RBI Rate Cuts: What Falling Bond Yields Mean for Your Loan EMIs
If you have been waiting for the right time to take a personal loan, the current bond market trend might be signaling that good times are ahead. India's benchmark 10-year government bond yield has been on a downward journey, moving from the 8-7.5 percent range to below 7 percent — and experts believe it could fall further.
So why does this matter to you as a borrower? When government bond yields fall, it means the overall cost of borrowing money in the economy comes down. Banks and lenders can access funds at lower rates, and they often pass on these savings to customers in the form of reduced interest rates on personal loans, home loans, and other credit products.
The Reserve Bank of India played a key role in this shift by promising to reduce the liquidity deficit in the banking system. When banks have easier access to funds, they become more willing to lend — and at better rates. This creates a favorable environment for everyday borrowers looking for affordable credit.
If you are planning to apply for a personal loan, this is a good time to compare offers across multiple lenders.

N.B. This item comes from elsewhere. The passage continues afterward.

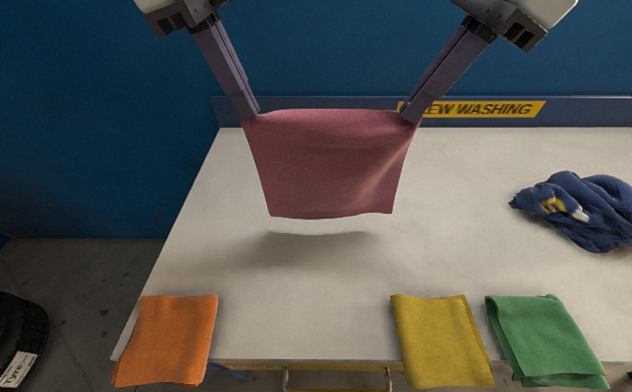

Platforms like GoCredit help you instantly compare loan offers from top banks and NBFCs, ensuring you get the most competitive interest rate available for your credit profile.
Market conditions can change quickly, so acting at the right time is important. Keep an eye on RBI announcements and repo rate decisions, as these directly influence the loan rates you are offered.
Pro Tip: Before applying for any loan, check your credit score. A score above 750 puts you in a strong position to negotiate lower interest rates and better loan terms from lenders.